MSA = Mail Submission Agent
MDA = Mail Delivery Agent

The above diagram shows a simple flow of messages through a DMARC-aware system. Solid lines denote the actual message flow, dotted lines involve DNS queries used to retrieve message policy related to the supported message authentication schemes, and asterisk lines indicate data exchange between message-handling modules and message authentication modules. "sMTA" is the sending MTA, and "rMTA" is the receiving MTA.

In essence, the steps are as follows:

  1. Domain Owner constructs an SPF policy and publishes it in its DNS database as per [SPF]. Domain Owner also configures its system for DKIM signing as described in [DKIM]. Finally, Domain Owner publishes via the DNS a DMARC message-handling policy.

  2. Author generates a message and hands the message to Domain Owner's designated mail submission service.

  3. Submission service passes relevant details to the DKIM signing module in order to generate a DKIM signature to be applied to the message.

  4. Submission service relays the now-signed message to its designated transport service for routing to its intended recipient(s).

  5. Message may pass through other relays but eventually arrives at a recipient's transport service.

  6. Recipient delivery service conducts SPF and DKIM authentication checks by passing the necessary data to their respective modules, each of which requires queries to the Author Domain's DNS data (when identifiers are aligned; see below).
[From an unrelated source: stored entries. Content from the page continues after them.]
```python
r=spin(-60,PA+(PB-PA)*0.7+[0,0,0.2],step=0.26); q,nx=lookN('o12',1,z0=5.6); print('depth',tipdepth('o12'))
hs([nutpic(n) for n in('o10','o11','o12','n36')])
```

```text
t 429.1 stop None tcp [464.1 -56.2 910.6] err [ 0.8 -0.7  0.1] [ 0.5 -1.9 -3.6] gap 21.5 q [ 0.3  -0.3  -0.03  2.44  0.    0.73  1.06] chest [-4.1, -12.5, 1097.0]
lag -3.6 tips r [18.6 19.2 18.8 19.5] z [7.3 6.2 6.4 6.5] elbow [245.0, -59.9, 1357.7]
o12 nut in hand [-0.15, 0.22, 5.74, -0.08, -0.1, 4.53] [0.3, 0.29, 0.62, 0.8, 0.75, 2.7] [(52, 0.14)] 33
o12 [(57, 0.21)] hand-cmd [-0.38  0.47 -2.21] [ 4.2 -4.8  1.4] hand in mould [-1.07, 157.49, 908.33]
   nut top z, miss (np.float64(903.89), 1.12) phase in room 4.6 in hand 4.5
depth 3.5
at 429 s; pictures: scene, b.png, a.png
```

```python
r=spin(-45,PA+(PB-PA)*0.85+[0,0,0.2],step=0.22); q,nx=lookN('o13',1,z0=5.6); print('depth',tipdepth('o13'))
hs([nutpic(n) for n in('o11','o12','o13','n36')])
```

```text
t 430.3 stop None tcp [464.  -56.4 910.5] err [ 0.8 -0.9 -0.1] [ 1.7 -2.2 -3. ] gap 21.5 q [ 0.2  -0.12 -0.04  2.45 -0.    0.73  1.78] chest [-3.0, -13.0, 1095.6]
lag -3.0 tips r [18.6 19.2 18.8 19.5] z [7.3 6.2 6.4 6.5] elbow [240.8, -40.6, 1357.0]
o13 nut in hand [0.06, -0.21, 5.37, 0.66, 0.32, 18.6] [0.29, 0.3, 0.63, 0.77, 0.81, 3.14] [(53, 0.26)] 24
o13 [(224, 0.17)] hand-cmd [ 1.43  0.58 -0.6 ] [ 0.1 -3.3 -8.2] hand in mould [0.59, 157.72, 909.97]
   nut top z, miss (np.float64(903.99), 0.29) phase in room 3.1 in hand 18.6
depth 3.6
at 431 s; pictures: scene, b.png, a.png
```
  7. The results of these are passed to the DMARC module along with the Author's domain. The DMARC module attempts to retrieve a policy from the DNS for that domain. If none is found, the DMARC module determines the Organizational Domain and repeats the attempt to retrieve a policy from the DNS. (This is described in further detail in Section 6.6.3.)

  8. If a policy is found, it is combined with the Author's domain and the SPF and DKIM results to produce a DMARC policy result (a "pass" or "fail") and can optionally cause one of two kinds of reports to be generated (not shown).

  9. Recipient transport service either delivers the message to the recipient inbox or takes other local policy action based on the DMARC result (not shown).

  10. When requested, Recipient transport service collects data from the message delivery session to be used in providing feedback (see Section 7).